Die Vielfalt der Menschen und Texte, die mir bei meiner Arbeit begegnen, begeistert mich immer wieder. Ich empfinde es als ausgesprochen erfüllende Aufgabe, anderen dabei helfen zu dürfen, ihre Potenziale auszuschöpfen, ihre Kreativität freizusetzen und sie für Sprache zu sensibilisieren. Die handwerklichen Fortschritte zu sehen oder an der Erleichterung teilzuhaben, wenn jemand es geschafft hat, eine Arbeit, die als unüberwindliche Hürde schien, rechtzeitig fertig zu bekommen und abzugeben.

Wenn ich am Ende eines Seminars höre: „Schade, dass es schon vorbei ist“ und die TeilnehmerInnen voller Ideen für ihr Schreiben nach Hause gehen, weiß ich, dass ich genau die richtige Arbeit mache.

Welches Buch hat Sie zuletzt beeindruckt? Warum?

Das war Anfang dieses Jahres John Steinbecks schmales Bändchen Von Mäusen und Menschen, die Geschichte zweier Wanderarbeiter, die von einem besseren Leben träumen und scheitern. Obwohl die Geschichte schon 80 Jahre alt ist, wirkt sie absolut frisch. Was mich – bei Steinbeck immer wieder – beeindruckt, ist die Meisterschaft, mit der er in wenigen Sätzen und Andeutungen seine Figuren so lebendig, einzigartig und glaubwürdig werden lässt, dass sie sich ins Gedächtnis einbrennen. Steinbeck braucht nichts Spektakuläres oder Mysteriöses, um Spannung aufzubauen und bis zum letzten Moment zu halten.

Wann finden Sie Literatur – oder auch den Literaturbetrieb – langweilig?

Ich langweile mich bei Büchern, die zwar handwerklich sauber wie aus dem Lehrbuch daherkommen, aber nichts zu erzählen haben. Ich langweile mich bei modischen Floskeln, Worthülsen und Blähwörtern, wenn ich die sprachliche und inhaltliche Sorgfalt vermisse oder wenn mir der erhobene Zeigefinger entgegenwinkt.

Worauf kommt es Ihrer Erfahrung nach an, um als Autor(in) im heutigen Literaturbetrieb zu bestehen?

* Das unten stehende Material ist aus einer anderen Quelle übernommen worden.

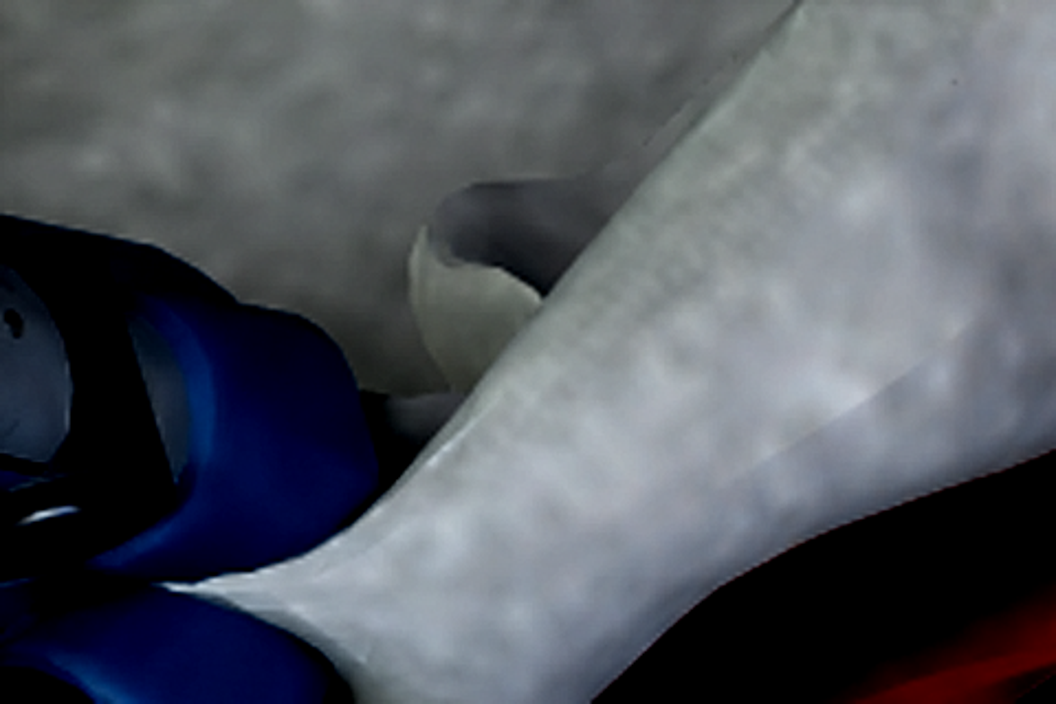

Auf diese Frage habe ich keine allgemeingültige Antwort, denn es hängt sehr davon ab, in welchem Genre man bestehen muss oder möchte. Der Sachbuchmarkt stellt z. B. ganz andere Anforderungen als die Krimi- oder Fantasy-Sparte. Was man sicher immer braucht, sind Durchhaltevermögen, solides Handwerkszeug und eine gute Portion Glück.

 

Dr. Dorothée Leidig unterstützt seit 1997 Menschen bei ihren verschiedenen Schreibprojekten, zunächst vor allem bei wissenschaftlichen Arbeiten. 2009 sind die literarischen Projekte dazugekommen, die inzwischen den Hauptteil ausmachen. Fachliche Grundlage für ihre Arbeit sind neben der langjährigen Tätigkeit als Wissenschaftlerin zahlreiche Aus- und Fortbildungen, darunter: Studium der Fächer Germanistik, Ethnologie, Ur- und Frühgeschichte u. a.,Promotion in Germanistik, Ausbildung in systemischer Beratung und Fortbildungen in Dramaturgie, Erzähltechniken, Textstruktur, Didaktik, Vortragstechnik u. a.
Zu ihren Veröffentlichungen zählen eine lange Reihe an Sach- und Fachtexten sowie literarische Texte in Literaturzeitschriften und Anthologien. Sie war Stipendiatin des Förderkreises deutscher Schriftsteller in Baden-Württemberg und Teilnehmerin des Irseer Pegasus.